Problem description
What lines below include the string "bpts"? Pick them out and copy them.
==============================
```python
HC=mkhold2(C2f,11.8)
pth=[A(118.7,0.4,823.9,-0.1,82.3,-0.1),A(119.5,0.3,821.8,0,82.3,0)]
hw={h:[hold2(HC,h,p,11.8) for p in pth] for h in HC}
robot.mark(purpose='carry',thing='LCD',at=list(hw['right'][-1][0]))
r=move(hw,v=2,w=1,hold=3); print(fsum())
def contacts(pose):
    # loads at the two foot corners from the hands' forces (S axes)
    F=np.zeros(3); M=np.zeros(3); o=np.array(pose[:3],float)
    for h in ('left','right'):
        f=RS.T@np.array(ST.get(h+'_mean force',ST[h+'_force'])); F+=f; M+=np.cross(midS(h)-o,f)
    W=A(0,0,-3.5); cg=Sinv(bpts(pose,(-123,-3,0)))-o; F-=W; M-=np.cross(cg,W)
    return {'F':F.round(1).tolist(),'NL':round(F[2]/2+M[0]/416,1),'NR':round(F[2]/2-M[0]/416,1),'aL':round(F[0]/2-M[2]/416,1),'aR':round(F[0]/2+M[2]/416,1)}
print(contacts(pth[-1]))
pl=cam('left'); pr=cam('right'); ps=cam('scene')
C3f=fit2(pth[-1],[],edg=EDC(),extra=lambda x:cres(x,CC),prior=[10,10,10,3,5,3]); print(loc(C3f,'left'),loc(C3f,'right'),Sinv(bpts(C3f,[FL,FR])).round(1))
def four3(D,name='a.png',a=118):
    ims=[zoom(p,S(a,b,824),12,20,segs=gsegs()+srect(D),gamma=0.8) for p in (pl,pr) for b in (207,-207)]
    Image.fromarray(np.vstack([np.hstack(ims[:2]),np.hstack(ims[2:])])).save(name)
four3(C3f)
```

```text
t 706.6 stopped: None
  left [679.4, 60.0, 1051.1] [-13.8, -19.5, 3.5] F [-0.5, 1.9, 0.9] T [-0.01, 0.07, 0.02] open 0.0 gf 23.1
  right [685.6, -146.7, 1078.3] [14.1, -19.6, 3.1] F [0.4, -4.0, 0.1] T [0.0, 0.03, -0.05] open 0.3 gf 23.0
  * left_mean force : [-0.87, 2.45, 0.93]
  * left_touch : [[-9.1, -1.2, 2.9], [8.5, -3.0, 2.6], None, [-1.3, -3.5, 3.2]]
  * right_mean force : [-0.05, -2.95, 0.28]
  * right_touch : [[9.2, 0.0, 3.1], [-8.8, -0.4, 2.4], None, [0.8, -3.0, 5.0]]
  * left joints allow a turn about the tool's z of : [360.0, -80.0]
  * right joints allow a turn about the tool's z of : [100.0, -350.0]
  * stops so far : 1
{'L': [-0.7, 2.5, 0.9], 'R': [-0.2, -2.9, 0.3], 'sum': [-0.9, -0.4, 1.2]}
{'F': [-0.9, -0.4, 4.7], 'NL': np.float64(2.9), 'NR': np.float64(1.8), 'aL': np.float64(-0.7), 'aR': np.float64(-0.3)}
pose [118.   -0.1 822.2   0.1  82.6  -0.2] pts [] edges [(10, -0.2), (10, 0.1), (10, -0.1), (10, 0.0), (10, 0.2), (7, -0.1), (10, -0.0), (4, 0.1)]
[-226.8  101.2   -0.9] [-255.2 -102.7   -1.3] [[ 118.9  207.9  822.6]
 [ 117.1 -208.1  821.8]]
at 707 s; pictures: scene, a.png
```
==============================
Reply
    W=A(0,0,-3.5); cg=Sinv(bpts(pose,(-123,-3,0)))-o; F-=W; M-=np.cross(cg,W)
C3f=fit2(pth[-1],[],edg=EDC(),extra=lambda x:cres(x,CC),prior=[10,10,10,3,5,3]); print(loc(C3f,'left'),loc(C3f,'right'),Sinv(bpts(C3f,[FL,FR])).round(1))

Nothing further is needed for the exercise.